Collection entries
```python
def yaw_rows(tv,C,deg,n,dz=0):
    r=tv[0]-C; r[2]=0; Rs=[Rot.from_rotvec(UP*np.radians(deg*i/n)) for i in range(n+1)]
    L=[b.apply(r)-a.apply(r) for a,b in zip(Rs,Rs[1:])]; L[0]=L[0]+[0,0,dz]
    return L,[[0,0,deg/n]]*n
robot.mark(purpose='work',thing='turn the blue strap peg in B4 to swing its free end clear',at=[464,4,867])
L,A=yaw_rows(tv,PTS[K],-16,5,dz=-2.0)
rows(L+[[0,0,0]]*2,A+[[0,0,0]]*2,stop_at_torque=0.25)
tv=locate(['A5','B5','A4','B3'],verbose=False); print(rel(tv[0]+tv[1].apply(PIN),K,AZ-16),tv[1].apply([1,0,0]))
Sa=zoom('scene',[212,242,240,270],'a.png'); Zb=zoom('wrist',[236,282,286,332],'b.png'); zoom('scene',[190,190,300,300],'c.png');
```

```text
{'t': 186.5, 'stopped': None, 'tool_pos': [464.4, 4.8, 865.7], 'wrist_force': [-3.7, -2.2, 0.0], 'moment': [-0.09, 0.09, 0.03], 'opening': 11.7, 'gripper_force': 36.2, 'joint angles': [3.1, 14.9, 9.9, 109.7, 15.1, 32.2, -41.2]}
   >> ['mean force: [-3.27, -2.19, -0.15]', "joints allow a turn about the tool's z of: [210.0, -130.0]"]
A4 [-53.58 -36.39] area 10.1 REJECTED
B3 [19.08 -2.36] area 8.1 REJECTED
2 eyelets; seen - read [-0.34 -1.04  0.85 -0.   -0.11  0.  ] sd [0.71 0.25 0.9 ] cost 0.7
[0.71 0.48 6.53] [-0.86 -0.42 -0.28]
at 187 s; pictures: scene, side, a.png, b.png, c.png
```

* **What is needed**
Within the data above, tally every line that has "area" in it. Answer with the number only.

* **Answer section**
2